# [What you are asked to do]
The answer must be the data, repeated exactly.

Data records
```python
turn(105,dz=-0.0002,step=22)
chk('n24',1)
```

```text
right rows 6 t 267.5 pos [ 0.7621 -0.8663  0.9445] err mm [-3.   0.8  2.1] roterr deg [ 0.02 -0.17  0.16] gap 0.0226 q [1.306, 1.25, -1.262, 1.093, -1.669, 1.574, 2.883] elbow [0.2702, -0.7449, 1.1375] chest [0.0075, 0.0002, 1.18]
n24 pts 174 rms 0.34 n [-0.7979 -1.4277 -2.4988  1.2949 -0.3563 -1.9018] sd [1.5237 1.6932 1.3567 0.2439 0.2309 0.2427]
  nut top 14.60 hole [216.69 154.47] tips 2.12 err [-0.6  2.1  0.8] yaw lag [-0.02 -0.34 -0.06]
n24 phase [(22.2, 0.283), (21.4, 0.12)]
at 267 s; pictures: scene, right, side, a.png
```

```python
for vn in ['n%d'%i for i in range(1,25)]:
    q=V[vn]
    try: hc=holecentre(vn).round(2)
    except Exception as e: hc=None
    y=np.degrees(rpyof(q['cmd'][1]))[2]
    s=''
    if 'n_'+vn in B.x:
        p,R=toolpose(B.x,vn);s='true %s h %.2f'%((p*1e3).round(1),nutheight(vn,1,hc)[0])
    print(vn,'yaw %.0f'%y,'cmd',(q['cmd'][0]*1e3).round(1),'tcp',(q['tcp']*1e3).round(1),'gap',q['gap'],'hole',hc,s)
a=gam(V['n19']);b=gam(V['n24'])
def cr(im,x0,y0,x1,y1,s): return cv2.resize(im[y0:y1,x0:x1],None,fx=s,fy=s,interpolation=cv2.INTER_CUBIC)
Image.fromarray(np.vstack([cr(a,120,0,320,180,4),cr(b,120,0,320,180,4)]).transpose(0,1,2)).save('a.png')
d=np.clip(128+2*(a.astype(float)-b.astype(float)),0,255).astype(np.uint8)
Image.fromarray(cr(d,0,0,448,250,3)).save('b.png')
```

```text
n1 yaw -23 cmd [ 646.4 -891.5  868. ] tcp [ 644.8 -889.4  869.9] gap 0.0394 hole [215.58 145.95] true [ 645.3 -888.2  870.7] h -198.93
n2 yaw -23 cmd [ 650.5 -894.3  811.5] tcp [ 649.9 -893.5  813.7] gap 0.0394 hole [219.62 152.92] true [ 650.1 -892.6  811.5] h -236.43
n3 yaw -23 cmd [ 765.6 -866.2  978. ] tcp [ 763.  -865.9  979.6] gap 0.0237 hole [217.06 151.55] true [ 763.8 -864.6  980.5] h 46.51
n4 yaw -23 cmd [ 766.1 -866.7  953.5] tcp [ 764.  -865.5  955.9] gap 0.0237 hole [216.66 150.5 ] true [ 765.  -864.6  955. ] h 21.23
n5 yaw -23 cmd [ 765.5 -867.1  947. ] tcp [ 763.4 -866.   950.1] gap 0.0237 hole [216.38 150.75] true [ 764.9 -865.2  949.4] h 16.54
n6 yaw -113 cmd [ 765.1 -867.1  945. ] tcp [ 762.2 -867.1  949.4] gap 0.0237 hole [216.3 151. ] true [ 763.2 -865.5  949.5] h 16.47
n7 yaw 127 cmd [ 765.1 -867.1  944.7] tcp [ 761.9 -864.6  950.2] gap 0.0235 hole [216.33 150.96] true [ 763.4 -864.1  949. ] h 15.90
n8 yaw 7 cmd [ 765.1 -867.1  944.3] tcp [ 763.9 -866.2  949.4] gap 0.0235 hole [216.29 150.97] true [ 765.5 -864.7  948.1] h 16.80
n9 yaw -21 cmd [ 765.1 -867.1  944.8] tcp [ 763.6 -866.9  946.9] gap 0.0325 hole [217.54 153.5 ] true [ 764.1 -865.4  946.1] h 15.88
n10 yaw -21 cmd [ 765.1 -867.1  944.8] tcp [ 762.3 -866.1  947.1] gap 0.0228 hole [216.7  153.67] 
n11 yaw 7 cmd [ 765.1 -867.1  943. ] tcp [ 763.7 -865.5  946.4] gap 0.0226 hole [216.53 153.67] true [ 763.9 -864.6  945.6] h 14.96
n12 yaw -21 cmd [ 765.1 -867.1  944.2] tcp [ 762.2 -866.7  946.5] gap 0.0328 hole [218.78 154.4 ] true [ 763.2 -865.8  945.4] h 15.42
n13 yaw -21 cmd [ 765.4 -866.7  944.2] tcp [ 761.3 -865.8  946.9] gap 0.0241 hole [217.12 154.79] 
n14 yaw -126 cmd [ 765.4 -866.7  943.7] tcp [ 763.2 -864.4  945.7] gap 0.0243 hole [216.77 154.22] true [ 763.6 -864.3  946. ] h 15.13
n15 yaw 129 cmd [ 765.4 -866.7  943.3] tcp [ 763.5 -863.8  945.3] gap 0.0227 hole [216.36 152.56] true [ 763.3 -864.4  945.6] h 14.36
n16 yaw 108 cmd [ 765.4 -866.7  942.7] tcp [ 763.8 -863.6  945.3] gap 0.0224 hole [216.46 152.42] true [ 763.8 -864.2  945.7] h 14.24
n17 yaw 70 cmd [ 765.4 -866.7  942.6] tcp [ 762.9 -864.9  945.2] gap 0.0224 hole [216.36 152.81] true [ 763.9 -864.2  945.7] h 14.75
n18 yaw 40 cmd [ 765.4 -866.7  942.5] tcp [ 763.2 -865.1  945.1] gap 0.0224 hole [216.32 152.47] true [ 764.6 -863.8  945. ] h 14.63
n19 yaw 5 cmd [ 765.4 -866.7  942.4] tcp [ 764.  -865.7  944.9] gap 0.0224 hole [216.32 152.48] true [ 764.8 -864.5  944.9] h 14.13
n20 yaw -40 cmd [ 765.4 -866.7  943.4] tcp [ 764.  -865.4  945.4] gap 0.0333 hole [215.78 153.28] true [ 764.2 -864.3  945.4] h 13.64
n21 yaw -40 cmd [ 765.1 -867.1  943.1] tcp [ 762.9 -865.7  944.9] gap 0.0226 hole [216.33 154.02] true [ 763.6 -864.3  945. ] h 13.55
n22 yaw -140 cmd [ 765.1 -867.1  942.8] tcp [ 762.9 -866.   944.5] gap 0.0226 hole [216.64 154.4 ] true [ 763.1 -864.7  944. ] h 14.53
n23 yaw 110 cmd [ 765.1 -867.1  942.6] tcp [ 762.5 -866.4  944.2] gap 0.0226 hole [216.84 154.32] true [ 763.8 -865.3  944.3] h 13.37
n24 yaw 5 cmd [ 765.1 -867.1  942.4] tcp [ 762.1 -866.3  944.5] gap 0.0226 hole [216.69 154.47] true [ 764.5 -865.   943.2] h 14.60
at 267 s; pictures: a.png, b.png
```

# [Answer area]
```python
turn(105,dz=-0.0002,step=22)
chk('n24',1)
```

```text
right rows 6 t 267.5 pos [ 0.7621 -0.8663  0.9445] err mm [-3.   0.8  2.1] roterr deg [ 0.02 -0.17  0.16] gap 0.0226 q [1.306, 1.25, -1.262, 1.093, -1.669, 1.574, 2.883] elbow [0.2702, -0.7449, 1.1375] chest [0.0075, 0.0002, 1.18]
n24 pts 174 rms 0.34 n [-0.7979 -1.4277 -2.4988  1.2949 -0.3563 -1.9018] sd [1.5237 1.6932 1.3567 0.2439 0.2309 0.2427]
  nut top 14.60 hole [216.69 154.47] tips 2.12 err [-0.6  2.1  0.8] yaw lag [-0.02 -0.34 -0.06]
n24 phase [(22.2, 0.283), (21.4, 0.12)]
at 267 s; pictures: scene, right, side, a.png
```

```python
for vn in ['n%d'%i for i in range(1,25)]:
    q=V[vn]
    try: hc=holecentre(vn).round(2)
    except Exception as e: hc=None
    y=np.degrees(rpyof(q['cmd'][1]))[2]
    s=''
    if 'n_'+vn in B.x:
        p,R=toolpose(B.x,vn);s='true %s h %.2f'%((p*1e3).round(1),nutheight(vn,1,hc)[0])
    print(vn,'yaw %.0f'%y,'cmd',(q['cmd'][0]*1e3).round(1),'tcp',(q['tcp']*1e3).round(1),'gap',q['gap'],'hole',hc,s)
a=gam(V['n19']);b=gam(V['n24'])
def cr(im,x0,y0,x1,y1,s): return cv2.resize(im[y0:y1,x0:x1],None,fx=s,fy=s,interpolation=cv2.INTER_CUBIC)
Image.fromarray(np.vstack([cr(a,120,0,320,180,4),cr(b,120,0,320,180,4)]).transpose(0,1,2)).save('a.png')
d=np.clip(128+2*(a.astype(float)-b.astype(float)),0,255).astype(np.uint8)
Image.fromarray(cr(d,0,0,448,250,3)).save('b.png')
```

```text
n1 yaw -23 cmd [ 646.4 -891.5  868. ] tcp [ 644.8 -889.4  869.9] gap 0.0394 hole [215.58 145.95] true [ 645.3 -888.2  870.7] h -198.93
n2 yaw -23 cmd [ 650.5 -894.3  811.5] tcp [ 649.9 -893.5  813.7] gap 0.0394 hole [219.62 152.92] true [ 650.1 -892.6  811.5] h -236.43
n3 yaw -23 cmd [ 765.6 -866.2  978. ] tcp [ 763.  -865.9  979.6] gap 0.0237 hole [217.06 151.55] true [ 763.8 -864.6  980.5] h 46.51
n4 yaw -23 cmd [ 766.1 -866.7  953.5] tcp [ 764.  -865.5  955.9] gap 0.0237 hole [216.66 150.5 ] true [ 765.  -864.6  955. ] h 21.23
n5 yaw -23 cmd [ 765.5 -867.1  947. ] tcp [ 763.4 -866.   950.1] gap 0.0237 hole [216.38 150.75] true [ 764.9 -865.2  949.4] h 16.54
n6 yaw -113 cmd [ 765.1 -867.1  945. ] tcp [ 762.2 -867.1  949.4] gap 0.0237 hole [216.3 151. ] true [ 763.2 -865.5  949.5] h 16.47
n7 yaw 127 cmd [ 765.1 -867.1  944.7] tcp [ 761.9 -864.6  950.2] gap 0.0235 hole [216.33 150.96] true [ 763.4 -864.1  949. ] h 15.90
n8 yaw 7 cmd [ 765.1 -867.1  944.3] tcp [ 763.9 -866.2  949.4] gap 0.0235 hole [216.29 150.97] true [ 765.5 -864.7  948.1] h 16.80
n9 yaw -21 cmd [ 765.1 -867.1  944.8] tcp [ 763.6 -866.9  946.9] gap 0.0325 hole [217.54 153.5 ] true [ 764.1 -865.4  946.1] h 15.88
n10 yaw -21 cmd [ 765.1 -867.1  944.8] tcp [ 762.3 -866.1  947.1] gap 0.0228 hole [216.7  153.67] 
n11 yaw 7 cmd [ 765.1 -867.1  943. ] tcp [ 763.7 -865.5  946.4] gap 0.0226 hole [216.53 153.67] true [ 763.9 -864.6  945.6] h 14.96
n12 yaw -21 cmd [ 765.1 -867.1  944.2] tcp [ 762.2 -866.7  946.5] gap 0.0328 hole [218.78 154.4 ] true [ 763.2 -865.8  945.4] h 15.42
n13 yaw -21 cmd [ 765.4 -866.7  944.2] tcp [ 761.3 -865.8  946.9] gap 0.0241 hole [217.12 154.79] 
n14 yaw -126 cmd [ 765.4 -866.7  943.7] tcp [ 763.2 -864.4  945.7] gap 0.0243 hole [216.77 154.22] true [ 763.6 -864.3  946. ] h 15.13
n15 yaw 129 cmd [ 765.4 -866.7  943.3] tcp [ 763.5 -863.8  945.3] gap 0.0227 hole [216.36 152.56] true [ 763.3 -864.4  945.6] h 14.36
n16 yaw 108 cmd [ 765.4 -866.7  942.7] tcp [ 763.8 -863.6  945.3] gap 0.0224 hole [216.46 152.42] true [ 763.8 -864.2  945.7] h 14.24
n17 yaw 70 cmd [ 765.4 -866.7  942.6] tcp [ 762.9 -864.9  945.2] gap 0.0224 hole [216.36 152.81] true [ 763.9 -864.2  945.7] h 14.75
n18 yaw 40 cmd [ 765.4 -866.7  942.5] tcp [ 763.2 -865.1  945.1] gap 0.0224 hole [216.32 152.47] true [ 764.6 -863.8  945. ] h 14.63
n19 yaw 5 cmd [ 765.4 -866.7  942.4] tcp [ 764.  -865.7  944.9] gap 0.0224 hole [216.32 152.48] true [ 764.8 -864.5  944.9] h 14.13
n20 yaw -40 cmd [ 765.4 -866.7  943.4] tcp [ 764.  -865.4  945.4] gap 0.0333 hole [215.78 153.28] true [ 764.2 -864.3  945.4] h 13.64
n21 yaw -40 cmd [ 765.1 -867.1  943.1] tcp [ 762.9 -865.7  944.9] gap 0.0226 hole [216.33 154.02] true [ 763.6 -864.3  945. ] h 13.55
n22 yaw -140 cmd [ 765.1 -867.1  942.8] tcp [ 762.9 -866.   944.5] gap 0.0226 hole [216.64 154.4 ] true [ 763.1 -864.7  944. ] h 14.53
n23 yaw 110 cmd [ 765.1 -867.1  942.6] tcp [ 762.5 -866.4  944.2] gap 0.0226 hole [216.84 154.32] true [ 763.8 -865.3  944.3] h 13.37
n24 yaw 5 cmd [ 765.1 -867.1  942.4] tcp [ 762.1 -866.3  944.5] gap 0.0226 hole [216.69 154.47] true [ 764.5 -865.   943.2] h 14.60
at 267 s; pictures: a.png, b.png
```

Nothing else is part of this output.